Through an analysis of Amgen, we can infer the following trends:

  • At 21.55, the stock's Price to Earnings ratio is 0.37x less than the industry average, suggesting favorable growth potential.

  • It could be trading at a premium in relation to its book value, as indicated by its Price to Book ratio of 21.18 which exceeds the industry average by 4.01x.

  • The stock's relatively high Price to Sales ratio of 6.08, surpassing the industry average by 1.05x, may indicate an aspect of overvaluation in terms of sales performance.

  • With a Return on Equity (ROE) of 23.97% that is 19.24% above the industry average, it appears that the company exhibits efficient use of equity to generate profits.

  • The company has higher Earnings Before Interest, Taxes, Depreciation, and Amortization (EBITDA) of $3.6 Billion, which is 2.98x above the industry average, indicating stronger profitability and robust cash flow generation.

  • With higher gross profit of $5.1 Billion, which indicates 2.21x above the industry average, the company demonstrates stronger profitability and higher earnings from its core operations.

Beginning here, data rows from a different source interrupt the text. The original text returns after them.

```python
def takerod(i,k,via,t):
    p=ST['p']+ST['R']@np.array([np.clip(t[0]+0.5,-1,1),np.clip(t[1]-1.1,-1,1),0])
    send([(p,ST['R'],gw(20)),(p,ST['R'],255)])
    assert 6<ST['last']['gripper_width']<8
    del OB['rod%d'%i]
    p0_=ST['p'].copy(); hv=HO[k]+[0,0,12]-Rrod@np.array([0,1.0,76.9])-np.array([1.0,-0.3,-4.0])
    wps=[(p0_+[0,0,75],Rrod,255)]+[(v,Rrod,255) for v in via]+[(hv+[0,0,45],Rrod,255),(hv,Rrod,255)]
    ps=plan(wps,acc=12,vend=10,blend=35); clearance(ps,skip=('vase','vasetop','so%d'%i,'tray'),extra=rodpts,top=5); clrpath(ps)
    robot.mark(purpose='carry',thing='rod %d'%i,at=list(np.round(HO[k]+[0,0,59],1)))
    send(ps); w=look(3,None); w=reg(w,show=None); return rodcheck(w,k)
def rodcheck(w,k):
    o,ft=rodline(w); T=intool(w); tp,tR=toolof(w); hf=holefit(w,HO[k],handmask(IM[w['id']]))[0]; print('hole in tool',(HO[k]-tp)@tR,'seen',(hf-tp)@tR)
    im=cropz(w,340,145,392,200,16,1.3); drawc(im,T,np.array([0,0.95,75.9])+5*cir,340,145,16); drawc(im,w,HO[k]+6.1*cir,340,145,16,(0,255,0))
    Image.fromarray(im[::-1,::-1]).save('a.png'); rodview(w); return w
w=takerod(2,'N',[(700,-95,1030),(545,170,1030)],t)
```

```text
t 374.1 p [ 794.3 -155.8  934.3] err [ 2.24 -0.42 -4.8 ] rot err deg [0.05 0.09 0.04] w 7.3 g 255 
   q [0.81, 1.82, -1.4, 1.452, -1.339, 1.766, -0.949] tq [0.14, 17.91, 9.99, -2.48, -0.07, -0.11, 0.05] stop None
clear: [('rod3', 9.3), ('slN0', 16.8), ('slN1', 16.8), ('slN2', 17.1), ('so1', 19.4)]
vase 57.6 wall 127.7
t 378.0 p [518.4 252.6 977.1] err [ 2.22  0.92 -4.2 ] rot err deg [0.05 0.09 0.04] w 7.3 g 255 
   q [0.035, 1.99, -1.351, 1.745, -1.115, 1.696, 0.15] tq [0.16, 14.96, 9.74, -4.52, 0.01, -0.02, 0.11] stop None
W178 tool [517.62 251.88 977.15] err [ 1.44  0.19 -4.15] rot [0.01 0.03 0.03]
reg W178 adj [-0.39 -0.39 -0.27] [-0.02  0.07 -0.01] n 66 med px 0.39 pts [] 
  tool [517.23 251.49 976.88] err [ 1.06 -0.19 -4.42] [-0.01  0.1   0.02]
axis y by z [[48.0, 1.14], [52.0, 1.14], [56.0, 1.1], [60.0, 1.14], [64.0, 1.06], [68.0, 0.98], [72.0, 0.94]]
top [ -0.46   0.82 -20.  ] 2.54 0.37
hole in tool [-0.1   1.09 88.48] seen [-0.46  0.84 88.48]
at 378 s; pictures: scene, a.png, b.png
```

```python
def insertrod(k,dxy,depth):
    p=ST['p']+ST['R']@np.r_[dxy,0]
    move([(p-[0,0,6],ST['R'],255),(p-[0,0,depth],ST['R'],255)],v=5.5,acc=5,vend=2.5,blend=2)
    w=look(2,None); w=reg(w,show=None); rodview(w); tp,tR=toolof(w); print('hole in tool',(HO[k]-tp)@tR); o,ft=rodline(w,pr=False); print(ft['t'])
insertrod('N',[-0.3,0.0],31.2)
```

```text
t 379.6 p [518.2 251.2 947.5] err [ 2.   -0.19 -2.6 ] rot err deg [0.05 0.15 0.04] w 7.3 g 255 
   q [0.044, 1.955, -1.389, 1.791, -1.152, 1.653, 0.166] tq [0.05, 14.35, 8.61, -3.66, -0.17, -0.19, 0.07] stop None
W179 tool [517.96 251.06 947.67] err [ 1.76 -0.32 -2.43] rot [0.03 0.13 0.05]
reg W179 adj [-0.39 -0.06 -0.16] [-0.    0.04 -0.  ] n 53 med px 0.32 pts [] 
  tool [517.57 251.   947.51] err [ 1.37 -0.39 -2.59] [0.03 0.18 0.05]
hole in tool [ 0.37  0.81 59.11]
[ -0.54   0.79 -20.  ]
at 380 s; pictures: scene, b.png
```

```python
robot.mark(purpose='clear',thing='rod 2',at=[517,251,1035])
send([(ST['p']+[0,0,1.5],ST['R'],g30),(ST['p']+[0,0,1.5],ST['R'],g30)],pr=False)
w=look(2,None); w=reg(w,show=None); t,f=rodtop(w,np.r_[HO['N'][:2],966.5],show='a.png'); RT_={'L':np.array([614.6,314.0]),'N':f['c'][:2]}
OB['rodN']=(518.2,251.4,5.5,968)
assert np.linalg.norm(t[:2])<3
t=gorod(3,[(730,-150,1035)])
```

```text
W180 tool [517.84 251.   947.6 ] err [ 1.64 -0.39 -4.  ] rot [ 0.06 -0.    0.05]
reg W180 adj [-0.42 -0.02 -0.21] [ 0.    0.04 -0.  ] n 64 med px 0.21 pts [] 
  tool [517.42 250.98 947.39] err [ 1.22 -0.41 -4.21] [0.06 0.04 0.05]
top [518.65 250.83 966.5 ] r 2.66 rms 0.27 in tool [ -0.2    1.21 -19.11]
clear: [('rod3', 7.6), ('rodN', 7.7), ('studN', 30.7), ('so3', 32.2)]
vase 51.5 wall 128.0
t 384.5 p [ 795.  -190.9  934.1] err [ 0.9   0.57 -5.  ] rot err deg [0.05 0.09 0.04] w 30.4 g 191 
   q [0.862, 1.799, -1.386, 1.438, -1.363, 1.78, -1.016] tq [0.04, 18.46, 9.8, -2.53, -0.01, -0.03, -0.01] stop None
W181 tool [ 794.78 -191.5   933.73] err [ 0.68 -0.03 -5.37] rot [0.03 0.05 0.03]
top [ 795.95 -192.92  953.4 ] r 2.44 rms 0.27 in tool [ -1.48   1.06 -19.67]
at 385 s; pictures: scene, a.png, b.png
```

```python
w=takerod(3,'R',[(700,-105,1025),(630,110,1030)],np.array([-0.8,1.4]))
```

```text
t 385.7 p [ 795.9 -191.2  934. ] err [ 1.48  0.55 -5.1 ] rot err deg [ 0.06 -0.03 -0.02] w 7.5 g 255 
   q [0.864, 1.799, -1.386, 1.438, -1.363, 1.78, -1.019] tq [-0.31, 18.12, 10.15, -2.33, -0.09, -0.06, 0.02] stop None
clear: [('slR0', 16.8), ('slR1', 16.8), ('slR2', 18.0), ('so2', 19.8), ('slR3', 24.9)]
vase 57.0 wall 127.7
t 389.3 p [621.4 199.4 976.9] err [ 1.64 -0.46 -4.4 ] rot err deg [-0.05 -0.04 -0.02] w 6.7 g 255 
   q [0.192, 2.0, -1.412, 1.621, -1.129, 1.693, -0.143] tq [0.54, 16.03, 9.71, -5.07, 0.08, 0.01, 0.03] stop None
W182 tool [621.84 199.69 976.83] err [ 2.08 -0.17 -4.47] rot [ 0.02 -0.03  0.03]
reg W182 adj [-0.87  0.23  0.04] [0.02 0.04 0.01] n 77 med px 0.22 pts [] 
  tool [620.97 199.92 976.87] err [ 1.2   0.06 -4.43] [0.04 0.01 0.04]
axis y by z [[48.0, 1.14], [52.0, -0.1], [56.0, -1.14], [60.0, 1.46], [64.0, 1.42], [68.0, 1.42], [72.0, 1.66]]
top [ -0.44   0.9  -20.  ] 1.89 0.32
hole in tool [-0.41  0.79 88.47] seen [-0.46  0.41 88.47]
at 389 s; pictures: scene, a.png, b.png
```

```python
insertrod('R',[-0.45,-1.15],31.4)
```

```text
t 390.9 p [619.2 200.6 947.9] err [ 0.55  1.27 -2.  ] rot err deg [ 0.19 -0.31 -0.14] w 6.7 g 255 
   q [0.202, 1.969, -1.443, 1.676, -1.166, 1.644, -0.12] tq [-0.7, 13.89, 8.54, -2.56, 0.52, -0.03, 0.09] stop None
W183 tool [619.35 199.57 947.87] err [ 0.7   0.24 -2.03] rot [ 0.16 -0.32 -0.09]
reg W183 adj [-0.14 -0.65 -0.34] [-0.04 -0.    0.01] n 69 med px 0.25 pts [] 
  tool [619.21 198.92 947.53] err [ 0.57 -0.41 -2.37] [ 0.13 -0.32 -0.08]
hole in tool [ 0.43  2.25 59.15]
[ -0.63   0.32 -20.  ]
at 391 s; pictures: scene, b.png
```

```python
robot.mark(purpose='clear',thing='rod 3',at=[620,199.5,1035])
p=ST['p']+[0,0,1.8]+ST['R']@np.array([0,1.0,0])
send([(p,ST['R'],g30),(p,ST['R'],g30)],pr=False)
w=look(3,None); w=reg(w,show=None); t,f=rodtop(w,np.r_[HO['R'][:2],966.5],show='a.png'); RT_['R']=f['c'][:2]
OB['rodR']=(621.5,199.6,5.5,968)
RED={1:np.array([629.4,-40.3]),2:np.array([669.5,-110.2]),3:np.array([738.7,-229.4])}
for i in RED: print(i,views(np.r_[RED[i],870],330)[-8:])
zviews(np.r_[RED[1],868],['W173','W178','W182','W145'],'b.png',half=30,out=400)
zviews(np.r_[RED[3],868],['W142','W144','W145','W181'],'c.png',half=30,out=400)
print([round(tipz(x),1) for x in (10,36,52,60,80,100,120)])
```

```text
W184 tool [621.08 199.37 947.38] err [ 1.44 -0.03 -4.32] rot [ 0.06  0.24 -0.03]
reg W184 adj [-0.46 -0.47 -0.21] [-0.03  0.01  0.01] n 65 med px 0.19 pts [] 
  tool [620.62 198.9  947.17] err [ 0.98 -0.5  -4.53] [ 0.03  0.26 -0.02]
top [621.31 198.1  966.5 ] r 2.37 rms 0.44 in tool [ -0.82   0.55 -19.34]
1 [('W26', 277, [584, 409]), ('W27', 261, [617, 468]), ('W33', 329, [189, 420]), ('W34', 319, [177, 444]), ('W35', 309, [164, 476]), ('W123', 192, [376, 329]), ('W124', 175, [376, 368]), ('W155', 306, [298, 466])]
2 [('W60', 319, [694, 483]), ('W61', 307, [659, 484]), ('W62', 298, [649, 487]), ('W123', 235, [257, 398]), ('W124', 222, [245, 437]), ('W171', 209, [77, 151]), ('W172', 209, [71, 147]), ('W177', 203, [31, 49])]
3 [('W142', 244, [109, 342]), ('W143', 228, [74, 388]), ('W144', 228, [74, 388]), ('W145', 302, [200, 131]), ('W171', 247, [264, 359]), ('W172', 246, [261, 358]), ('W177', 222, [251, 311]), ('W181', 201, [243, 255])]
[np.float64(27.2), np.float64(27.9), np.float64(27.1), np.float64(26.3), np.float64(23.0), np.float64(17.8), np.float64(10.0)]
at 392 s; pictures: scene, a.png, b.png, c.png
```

  • The company's revenue growth of 3.77% exceeds the industry average of 2.91%, indicating strong sales performance and market outperformance.

Debt To Equity Ratio

debt to equity

The debt-to-equity (D/E) ratio is an important measure to assess the financial structure and risk profile of a company.

Considering the debt-to-equity ratio in industry comparisons allows for a concise evaluation of a company's financial health and risk profile, aiding in informed decision-making.

In terms of the Debt-to-Equity ratio, Amgen stands in comparison with its top 4 peers, leading to the following comparisons:

  • Among its top 4 peers, Amgen has a higher debt-to-equity ratio of 7.9.

  • This implies a greater reliance on debt financing, which can expose the company to higher financial risk and potential challenges.

Key Takeaways

Amgen's low PE ratio suggests that it is undervalued compared to its peers in the Biotechnology industry. The high PB and PS ratios indicate that the company's stock price may be overvalued relative to its book value and sales. On the other hand, Amgen's high ROE, EBITDA, gross profit, and revenue growth suggest that the company is performing well and generating strong returns. Overall, Amgen's valuation analysis suggests a mixed picture, with potential undervaluation in terms of earnings but potential overvaluation in terms of book value and sales.

This article was generated by Benzinga's automated content engine and reviewed by an editor.